他来邺城,纯粹是跟着堂兄过来见见世面的,顺便出席一些社交场合,增广人脉。
毕竟十三岁了(虚岁,周岁可能才十一岁多……),不是小孩了,家庭的负担马上就要落到肩上,毕竟陈公十五岁那年都得到裴妃青睐了……
“炼形成与不成又能如何呢?”褚裒擦了擦嘴,说道。
“炼形可内视五脏六腑,形神合一。练到艰深处,可遗世独立,羽化登仙。”枣嵩说道。
“羽化登仙只便得一人,却便不得天下百姓。”褚裒说道。
枣嵩一听,啧啧称奇,道:“这个乱糟糟的世道,登仙不好么?”
“世叔不也奔走于俗务么?”褚裒反问道。
“我没有修道的天分,只能混迹于红尘之中了。”枣嵩叹道。
作为士人,一大理想就是不理天下俗务,闭门躲在自家的庄园中,衣食无忧,诸般享用不缺,然后可以修道长生,真正脱离世间苦海。
这也是玄学、修道被很多人追捧的原因,许多名士就靠这个闻名天下。
“我觉得修道是假的。”褚裒毫不掩饰地说道:“诸般飞升传闻,皆不可考,没一个人真正见过。与其那般虚掷时光,不如为天下士民多多奔走。”

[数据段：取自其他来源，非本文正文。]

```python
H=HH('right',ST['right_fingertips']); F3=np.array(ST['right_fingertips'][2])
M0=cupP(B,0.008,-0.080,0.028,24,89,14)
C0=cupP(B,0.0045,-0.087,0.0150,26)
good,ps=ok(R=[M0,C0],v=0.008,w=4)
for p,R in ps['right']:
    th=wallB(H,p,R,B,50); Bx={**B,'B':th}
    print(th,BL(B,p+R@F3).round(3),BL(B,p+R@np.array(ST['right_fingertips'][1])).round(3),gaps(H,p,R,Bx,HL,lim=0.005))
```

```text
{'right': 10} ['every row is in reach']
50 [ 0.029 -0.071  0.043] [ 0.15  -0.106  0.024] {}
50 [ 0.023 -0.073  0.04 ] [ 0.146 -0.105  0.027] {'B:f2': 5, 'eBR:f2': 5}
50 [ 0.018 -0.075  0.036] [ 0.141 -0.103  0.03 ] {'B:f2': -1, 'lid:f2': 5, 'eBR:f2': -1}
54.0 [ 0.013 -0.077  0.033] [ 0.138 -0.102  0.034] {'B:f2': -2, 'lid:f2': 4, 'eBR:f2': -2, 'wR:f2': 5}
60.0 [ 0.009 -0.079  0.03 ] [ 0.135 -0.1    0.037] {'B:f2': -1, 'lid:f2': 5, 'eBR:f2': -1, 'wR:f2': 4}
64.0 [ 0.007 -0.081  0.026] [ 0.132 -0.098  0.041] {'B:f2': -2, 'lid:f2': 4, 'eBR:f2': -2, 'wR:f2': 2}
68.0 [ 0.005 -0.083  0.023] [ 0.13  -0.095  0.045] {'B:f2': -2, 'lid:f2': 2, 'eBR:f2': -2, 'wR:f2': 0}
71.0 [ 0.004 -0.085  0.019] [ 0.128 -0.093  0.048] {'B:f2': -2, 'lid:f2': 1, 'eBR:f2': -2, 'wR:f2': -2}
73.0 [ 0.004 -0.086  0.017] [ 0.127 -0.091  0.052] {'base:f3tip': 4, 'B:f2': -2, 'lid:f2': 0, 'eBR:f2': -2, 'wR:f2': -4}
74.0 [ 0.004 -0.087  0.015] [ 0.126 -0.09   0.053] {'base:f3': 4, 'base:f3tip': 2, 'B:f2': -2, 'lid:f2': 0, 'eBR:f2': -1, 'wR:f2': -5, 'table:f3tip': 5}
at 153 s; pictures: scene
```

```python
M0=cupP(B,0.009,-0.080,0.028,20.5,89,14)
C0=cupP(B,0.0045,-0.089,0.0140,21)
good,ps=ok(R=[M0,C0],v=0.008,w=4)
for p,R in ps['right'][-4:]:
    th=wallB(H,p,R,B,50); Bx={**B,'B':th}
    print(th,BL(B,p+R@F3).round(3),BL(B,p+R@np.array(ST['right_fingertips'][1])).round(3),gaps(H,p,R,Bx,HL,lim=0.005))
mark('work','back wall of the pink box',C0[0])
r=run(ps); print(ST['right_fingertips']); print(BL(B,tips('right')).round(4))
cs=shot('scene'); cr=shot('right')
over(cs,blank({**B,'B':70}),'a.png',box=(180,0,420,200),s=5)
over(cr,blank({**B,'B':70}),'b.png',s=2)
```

“哦?为什么说是假的?”枣嵩其实也不太信,笑吟吟地问道。
“你见过吗?”褚裒问道。
“我没见过,但你见过啊。”枣嵩说道。
褚裒一怔,不解其意。
“陈公不就是吗?”枣嵩说道:“陈公少时在东海浪荡,可没学过什么文武艺。相反,为了村姑与人争风吃醋,打架斗殴倒是有的。可来到洛阳后,突然开窍了,传闻夜遇金甲神人,我看不假。”
褚裒无言以对。
枣嵩哈哈大笑,畅快无比。
褚裒有些羞恼,说道:“陈公定是在你我看不见的地方刻苦用功,加上天生聪慧,过目不忘,一学就会,一会就通,以致今日。”
“你怎知道?”枣嵩笑问道。
“前几日随从兄至冰井台面见陈公,虽美色当前,依然目不斜视,拿着《春秋》在读,这不是用功?”
“兴许陈公刚刚享用完美人呢?”枣嵩翘着腿,随口说道。
“伱!”褚裒被逗弄得不行,不太高兴地说道:“世叔过于轻浮,非成大事之人。陈公内平贼寇,外御匈奴,乃当世响当当的大英雄、真豪杰,岂是你我可以猜度的?”
枣嵩被个半大孩子这么教训,脸上有点挂不住,说道:“英雄豪杰又岂止陈公一人?”
“反正王彭祖(王浚)非英雄豪杰。”褚裒嘟囔道。
“为何这么说?”枣嵩更挂不住了,王浚可是他丈人啊。
“幽州洪灾,王彭祖坐视百姓挣扎,不发粮赈济,算什么英雄?”褚裒说道:“你也看到邺城来了不少幽州流民,陈公散军粮赈济,将其收拢,发往濮阳,分田地宅院,此为真英雄。”
这次轮到枣嵩无言以对了。
河北战事结束之后,邺城确实多了不少流民,其中有冀州诸郡国的,也有不少幽州人。